ROANOKE TIMES

                         Roanoke Times
                 Copyright (c) 1995, Landmark Communications, Inc.

DATE: SUNDAY, March 7, 1993                   TAG: 9303070112
SECTION: VIRGINIA                    PAGE: D-1   EDITION: METRO 
SOURCE: MAG POFF STAFF WRITER
DATELINE:                                 LENGTH: Medium


EASY STREET: WHERE LIVING IS LEARNING

A car in a garage, steps to a front porch, a restaurant, supermarket, post office and bank all line Easy Street.

This particular community, however, is being created on the fourth floor of Lewis-Gale Hospital.

The auto, a Chevy Nova without an engine, was hoisted there by crane Saturday.

Patients will use it to practice getting in and out of a car, perhaps from a wheelchair. Or they can fill its gas tank from a pump that contains no fuel.

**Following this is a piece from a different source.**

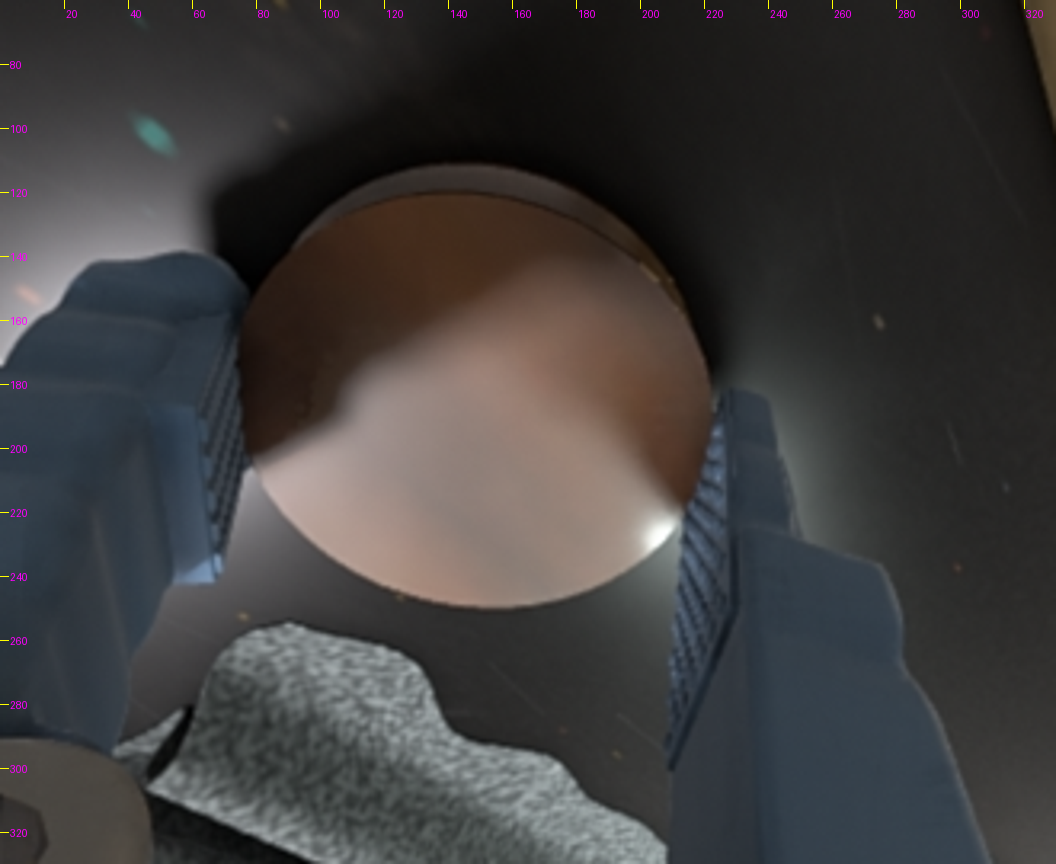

When they progress further, patients can try using some of the handyman equipment inside the garage workshop.

Easy Street will fill about 4,000 square feet of the hospital's fourth floor, where the rehabilitation department helps up to 35 patients at a time learn to overcome strokes, amputations and spinal-cord injuries.

Susan Lowe, director of the rehabilitation center, said Easy Street, which has been in the planning stages for about a year, will simulate actual situations in the community.

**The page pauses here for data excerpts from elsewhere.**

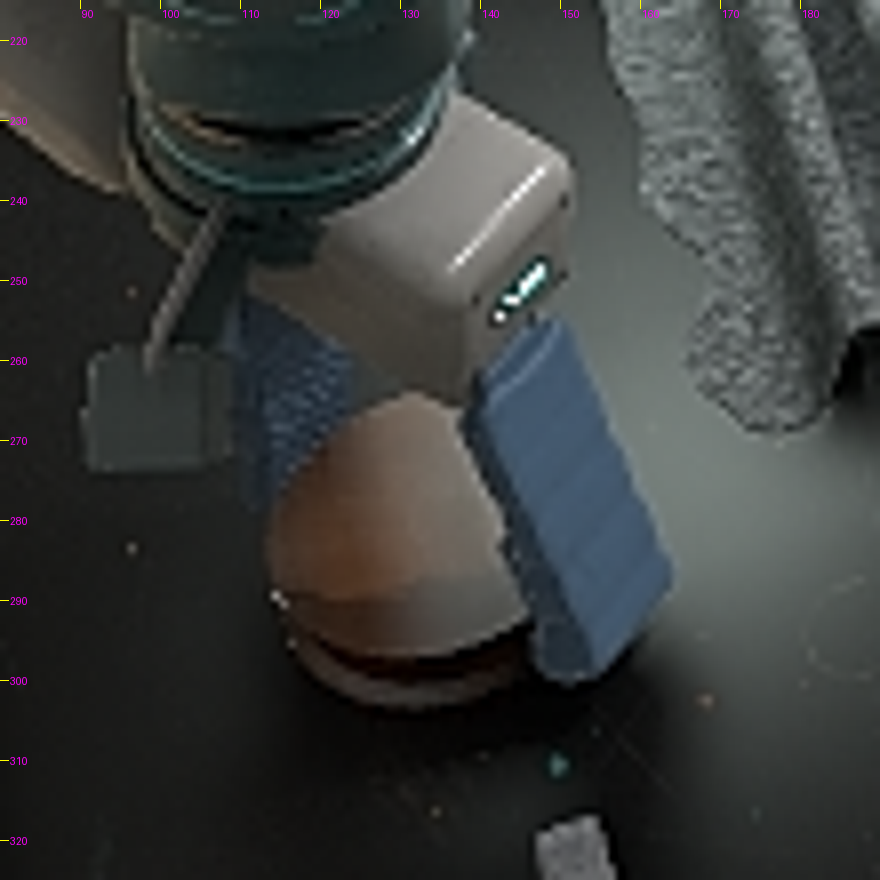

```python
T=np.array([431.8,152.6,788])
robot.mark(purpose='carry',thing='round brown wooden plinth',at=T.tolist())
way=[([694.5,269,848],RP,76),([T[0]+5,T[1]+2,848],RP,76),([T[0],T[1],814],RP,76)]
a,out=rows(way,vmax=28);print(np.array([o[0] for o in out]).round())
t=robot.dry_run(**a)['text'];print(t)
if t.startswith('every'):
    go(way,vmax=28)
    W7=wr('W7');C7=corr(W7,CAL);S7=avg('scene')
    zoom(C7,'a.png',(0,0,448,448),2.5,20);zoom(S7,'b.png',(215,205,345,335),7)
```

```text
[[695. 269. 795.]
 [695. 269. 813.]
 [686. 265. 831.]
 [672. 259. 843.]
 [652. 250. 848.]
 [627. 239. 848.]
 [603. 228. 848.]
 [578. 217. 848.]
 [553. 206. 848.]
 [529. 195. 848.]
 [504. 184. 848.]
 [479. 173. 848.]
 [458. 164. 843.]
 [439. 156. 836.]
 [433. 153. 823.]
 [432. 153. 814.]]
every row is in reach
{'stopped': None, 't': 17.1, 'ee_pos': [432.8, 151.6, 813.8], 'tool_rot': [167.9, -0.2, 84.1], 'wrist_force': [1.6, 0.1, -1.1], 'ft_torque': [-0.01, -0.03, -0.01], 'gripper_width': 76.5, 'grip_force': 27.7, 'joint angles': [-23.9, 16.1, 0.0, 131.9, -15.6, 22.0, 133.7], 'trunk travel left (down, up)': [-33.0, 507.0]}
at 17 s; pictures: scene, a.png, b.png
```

The supermarket, for instance, will have a freezer chest, racks of fruit, scales for weighing produce and cash registers. Some of its shelving, like the real thing, will be high, low and hard to reach.

These are the practical chores that patients must learn to do all over again.

Easy Street itself will meander through the other simulations.

That hiking trail will offer different surfaces such as cracked pavement and flagstone to challenge an amputee with a prosthesis or a spinal-injury victim in a wheelchair.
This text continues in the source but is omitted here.